Non posso farne a meno, è più forte di me: mi fa schifo questo liquido viscoso e caldo che mi cola dentro col suo vago gusto di caffè. Chiudo la bocca, sbavo, lo faccio colare fuori, lungo le guance, strillando e rigirandomi.
Mi ordina di nuovo di aprire la bocca. Strizzo gli occhi e lo faccio, controvoglia, il viso contratto in una smorfia, implorando mentalmente pietà, ma lo faccio.
Eccolo, ancora, silenzioso e viscido; è tantissimo e faccio le bolle, schiumando, sputandolo, versandolo fuori dalla mia bocca. Lo stomaco mi si contrae per il senso di umiliazione che provo, per lo schifo che sento, per il piacere oscuro che mi rimescola i visceri: sono Sua, da usare come preferisce. Ricevo quanto mi dà.
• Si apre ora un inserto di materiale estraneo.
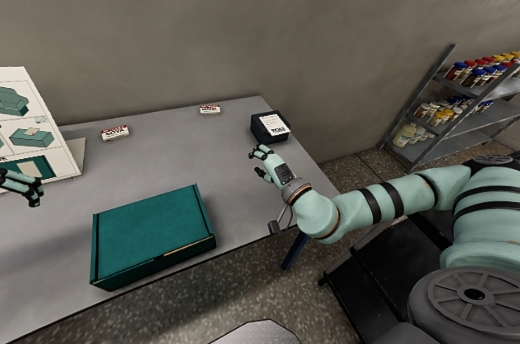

Ma è comunque più forte di me: in mancanza di un esplicito ordine che mi obblighi diversamente, rimetto la sua saliva fuori di me, a impiastrarmi la faccia.
Più tardi, mi mette il morso. Dieci centimetri di gomma dura di traverso alla bocca, che mi impediscono di richiuderla o anche solo di accostare le labbra.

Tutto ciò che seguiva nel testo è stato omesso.